Friday, June 19, 2015

Home from Cosenza Again

We applied for a permanent permit to stay in Italy last winter. It was denied because we applied 6 weeks before we had actually been here 5 years. I was able to talk to higher-level immigration people this time in Cosenza and they are issuing us a regular permesso di soggiorno around 1 July, but we can almost immediately re-apply for the Carta di Soggiorno. Yeah, we’ll have to have our criminal background check re-done, but that is only about €75 each. It has taken 6 months.

We have learned the hard way to never try to update any official document, permit, or license until it has expired. They will turn you away. The road tax for the car was due on a Friday and they would not take my money Thursday.

I tried to renew our health cards, the Tessera Sanitaria, while in Cosenza, our provincial capital and center for our health organization. They would not do it because we are not residents there. 

I was not as comfortable in Cosenza this time. Maybe it was the dog that kept me civil last time?  The city itself is noisy, stressful, and smelly with car exhaust. It’s only a half step behind Napoli, secondo me, for chaos.

It still amazes me that properties are so expensive in this unattractive city of 70.000 inhabitants. The high-rise apartments on the hill above the hotel are in the €2-500,000 range because they have a view of the Sila mountains to the east. The west coast, where we live, draws thousands of tourists and holiday home people each July and August but the properties are much, much less as a rule.

So, we’re happy to be home in our little village. Di has included her annual beautiful flower pics on the terrace and around the house, can you tell why we like it here better? We were rural Americans and love living in rural Italy! Places like Milan, Paris, London, New York will never be on our list of must-see places. Ok, maybe Paris because they have such a nice language and lovely art!

Guido, the country bumpkin

Saturday, May 23, 2015

May Day!

We had a lovely May Day walk to a nice restaurant near Diamante, Il Vecchio Frantoio
When you live in Italy (or Europe for that matter) May Day means Labor Day. In America, this is not so. May Day (May 1st) in the past was a celebration of the coming of spring.  In Europe the maypole and may baskets gave way to parades for workers everywhere, and in America, it just faded away.  That's too bad because I remember the quaint custom of leaving a surprise basket of flowers on your neighbors' doorstep. I remember creating baskets as a child, wilted dandelions and lilacs I think. The neighbors (I'm sure) appreciated at least the thought.

In Italy, the old day is known mostly in the north I gather and is called Calendimaggio. 

One of my favorite things about May Day is that some of our best plants show off and raise our hopes for a great summer.

Here is the path through a park by the river running through Diamante. It's about a mile to the restaurant.

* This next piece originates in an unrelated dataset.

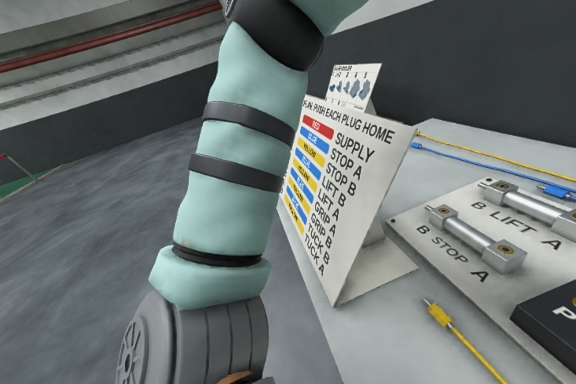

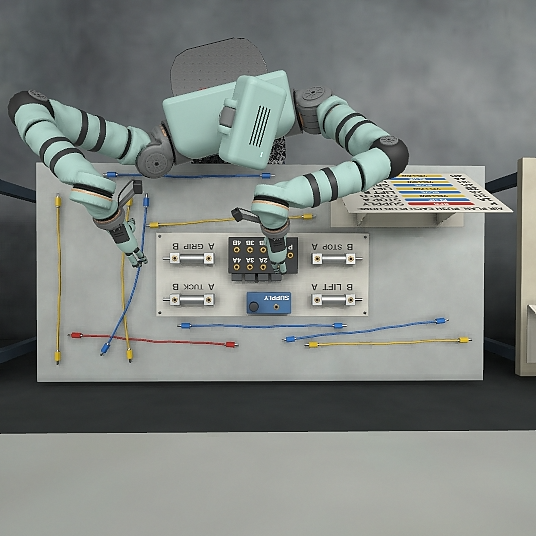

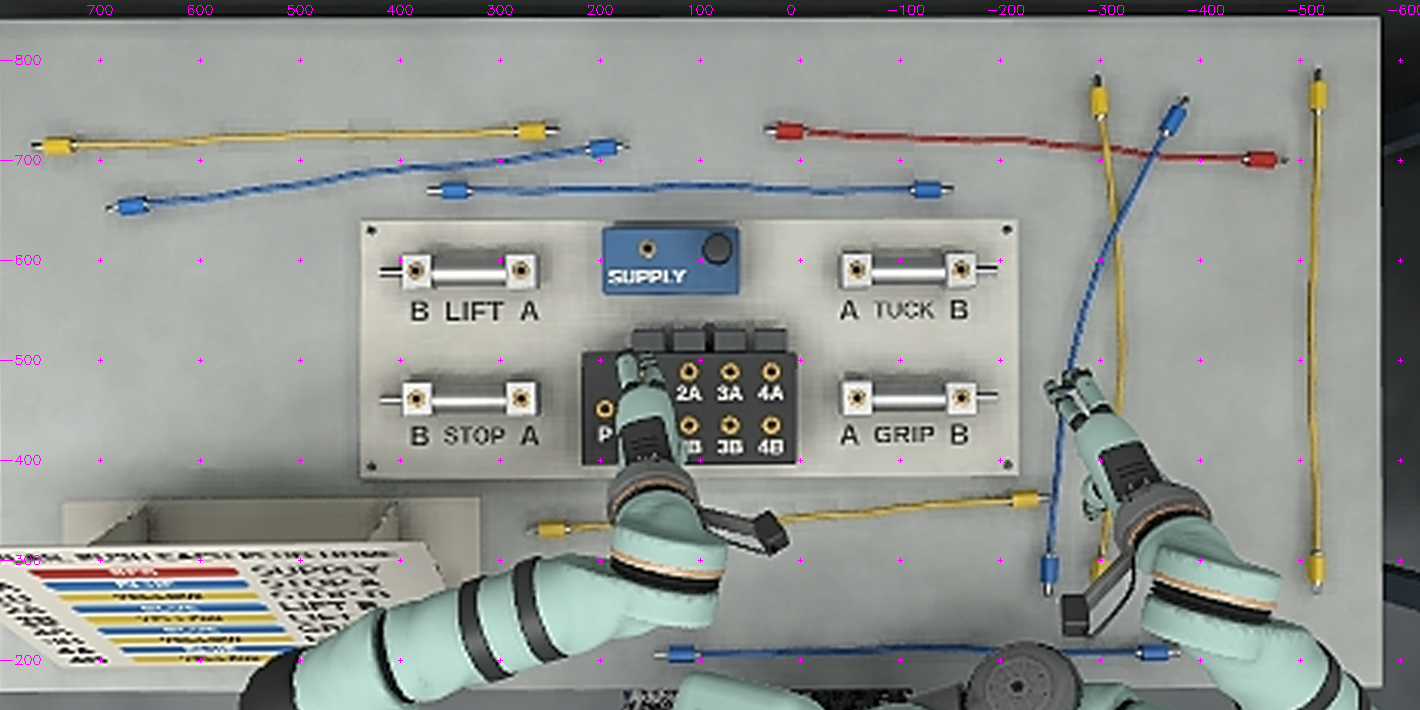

We celebrated with a nice walk to a restaurant called the "Old Oil Mill" 
(Il Vecchio Frantoio).

There's a big old mill here in Santa Domenica Talao. It is still a ruin. Everyone brings their olives to a new mill nearby. It would make a great restaurant too if the town could figure out how to attract more tourists to it, etc.

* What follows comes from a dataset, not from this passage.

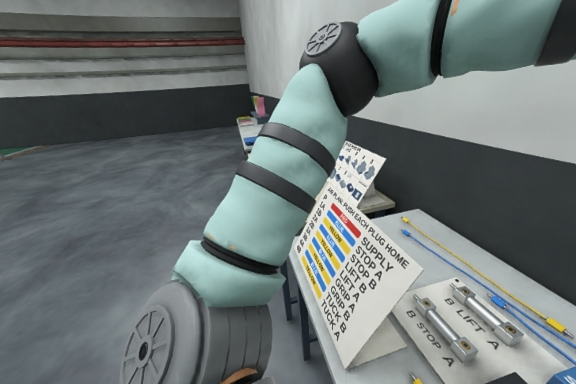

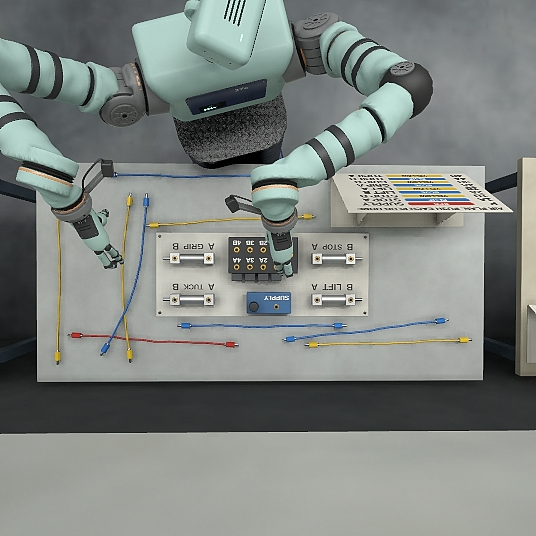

Our good friends. Some walked with us, others drove...

What's left of the mill works

Monday, April 20, 2015

Santa Domenica Talao is a Palestra!

Before we moved to Italy, we both worked 40 hours a week and came home to a commercial-hobby organic farm that we worked on constantly. We stayed in-shape with work. Becoming pensioners has been a change in many ways – including our bodies. Because we are in a hill town, we walk 58 steps up to the piazza (30 meter elevation gain), then another 3-400 horizontal meters depending on where the car is parked. This is done sometimes 3 times a day to include shopping in Scalea, shopping in the village, or driving to our language lessons, or to the palestra (gym). Carrying a couple shopping bags or soil and water as shown below does take a little muscle, so it’s good for Guido☺. Some of the funniest comments we hear are from folks who run to keep in shape but are aghast at all our stairs. For us, it's easier to be forced into it by life as we were on the farm. 

When the weather is good, we walk uphill to the cemetery which is about a 350 meter elevation gain. If we have time we can walk a 3 km loop around the village, but the cemetery walk is our favorite because of what we see and encounter – buildings, people - sheep and goats. Of course, we had no sheep with bells in the fields when we took these images.

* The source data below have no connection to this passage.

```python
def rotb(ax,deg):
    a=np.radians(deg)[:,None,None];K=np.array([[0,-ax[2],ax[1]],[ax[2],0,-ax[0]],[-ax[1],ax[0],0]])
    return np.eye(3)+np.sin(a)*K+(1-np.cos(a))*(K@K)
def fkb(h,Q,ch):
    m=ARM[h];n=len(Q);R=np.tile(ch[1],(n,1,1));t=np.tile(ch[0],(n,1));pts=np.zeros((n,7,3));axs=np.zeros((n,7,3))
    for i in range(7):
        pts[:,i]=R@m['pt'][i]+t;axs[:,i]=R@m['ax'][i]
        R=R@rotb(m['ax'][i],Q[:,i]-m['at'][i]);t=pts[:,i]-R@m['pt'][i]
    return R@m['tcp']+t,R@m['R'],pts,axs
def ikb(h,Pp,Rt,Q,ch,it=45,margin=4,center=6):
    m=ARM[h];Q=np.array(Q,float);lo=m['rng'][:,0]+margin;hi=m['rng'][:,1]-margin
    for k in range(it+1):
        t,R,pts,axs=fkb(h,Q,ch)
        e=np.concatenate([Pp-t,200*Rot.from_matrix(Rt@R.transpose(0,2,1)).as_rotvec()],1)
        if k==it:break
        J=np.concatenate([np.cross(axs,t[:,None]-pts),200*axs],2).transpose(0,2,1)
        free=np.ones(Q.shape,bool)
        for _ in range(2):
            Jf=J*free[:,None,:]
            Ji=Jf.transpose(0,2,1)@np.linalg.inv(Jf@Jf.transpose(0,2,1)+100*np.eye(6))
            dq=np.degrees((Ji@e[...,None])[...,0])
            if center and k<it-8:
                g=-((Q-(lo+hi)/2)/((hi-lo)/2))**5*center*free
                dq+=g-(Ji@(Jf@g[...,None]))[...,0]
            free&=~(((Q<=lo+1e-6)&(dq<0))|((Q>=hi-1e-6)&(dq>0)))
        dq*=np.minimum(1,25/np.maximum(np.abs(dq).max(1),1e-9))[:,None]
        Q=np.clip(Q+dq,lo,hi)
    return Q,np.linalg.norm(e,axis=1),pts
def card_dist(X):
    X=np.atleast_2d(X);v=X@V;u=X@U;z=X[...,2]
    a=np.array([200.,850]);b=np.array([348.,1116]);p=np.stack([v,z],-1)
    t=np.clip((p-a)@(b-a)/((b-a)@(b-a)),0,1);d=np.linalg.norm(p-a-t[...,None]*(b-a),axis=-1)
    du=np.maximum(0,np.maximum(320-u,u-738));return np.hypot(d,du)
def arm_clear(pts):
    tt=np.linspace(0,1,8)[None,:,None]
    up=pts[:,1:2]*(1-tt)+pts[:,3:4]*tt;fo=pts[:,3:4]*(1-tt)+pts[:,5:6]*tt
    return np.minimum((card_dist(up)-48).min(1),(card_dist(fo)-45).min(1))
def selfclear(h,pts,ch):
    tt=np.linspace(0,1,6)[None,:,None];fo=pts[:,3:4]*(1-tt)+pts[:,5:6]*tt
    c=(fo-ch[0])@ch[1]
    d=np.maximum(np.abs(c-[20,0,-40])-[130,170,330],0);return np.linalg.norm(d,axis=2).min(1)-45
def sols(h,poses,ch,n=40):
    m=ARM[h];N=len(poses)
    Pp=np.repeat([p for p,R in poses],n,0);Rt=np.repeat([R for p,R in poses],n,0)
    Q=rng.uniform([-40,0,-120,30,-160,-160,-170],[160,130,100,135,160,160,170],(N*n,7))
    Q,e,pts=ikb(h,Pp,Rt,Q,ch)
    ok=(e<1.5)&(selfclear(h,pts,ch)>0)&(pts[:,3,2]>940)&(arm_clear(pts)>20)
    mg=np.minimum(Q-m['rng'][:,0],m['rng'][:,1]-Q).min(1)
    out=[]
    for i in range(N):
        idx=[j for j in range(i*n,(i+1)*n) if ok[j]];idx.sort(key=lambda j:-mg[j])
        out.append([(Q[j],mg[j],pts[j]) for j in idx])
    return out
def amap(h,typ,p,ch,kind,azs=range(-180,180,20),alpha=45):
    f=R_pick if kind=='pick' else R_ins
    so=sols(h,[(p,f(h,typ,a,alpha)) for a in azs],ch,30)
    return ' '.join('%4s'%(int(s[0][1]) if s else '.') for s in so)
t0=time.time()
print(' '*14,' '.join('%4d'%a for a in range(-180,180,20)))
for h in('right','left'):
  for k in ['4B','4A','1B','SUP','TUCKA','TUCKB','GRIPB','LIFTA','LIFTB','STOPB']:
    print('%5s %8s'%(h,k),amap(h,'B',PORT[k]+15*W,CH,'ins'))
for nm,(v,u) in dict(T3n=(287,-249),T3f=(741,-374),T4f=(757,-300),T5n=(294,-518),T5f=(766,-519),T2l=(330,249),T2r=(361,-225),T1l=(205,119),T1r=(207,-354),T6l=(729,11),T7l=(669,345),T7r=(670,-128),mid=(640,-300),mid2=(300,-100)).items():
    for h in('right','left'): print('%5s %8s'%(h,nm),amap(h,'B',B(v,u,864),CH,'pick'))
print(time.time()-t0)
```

Cemetery uphill from the main piazza
Many towns like ours placed their cemeteries up high – apparently so the dead have a final room with a view! It is very serene up there with the vistas everywhere; roosters crowing, animals grazing in the background with their bells clanging. And of course, if you venture through the cemetery you can look for old friends you knew, or just meet more families because most crypts have a photograph of the deceased. You don’t have to be particularly spiritual or religious to feel at-peace up there. So keep out of the cemetery by going there!

Pastoral scene from the cemetery. Imagine sheep out there normally!

Oh – walking up there at a steady place is a good aerobic experience too. And without much stress to Doug’s arthritic knees, etc.

The living quarters above the palestra - nice digs!

Okay. Then there is the rest of the body. For that we have our own local gym (palestra) which is fully equipped to work on any body part you wish. It’s open Sept-May and we go twice a week to keep our backs, arms and other things “toned”. We don’t dream of building bodies, just maintaining what there is!

We and our friends Walter and Rosanna are sort of the grandparents of the other 20 somethings working-out in the gym!  Everyone is kind. The couple is also one of our more frequent partners for pizza or dancing. Next comes summer when our exercise is leisurely snorkeling or flipping over on the sun beds at the beach!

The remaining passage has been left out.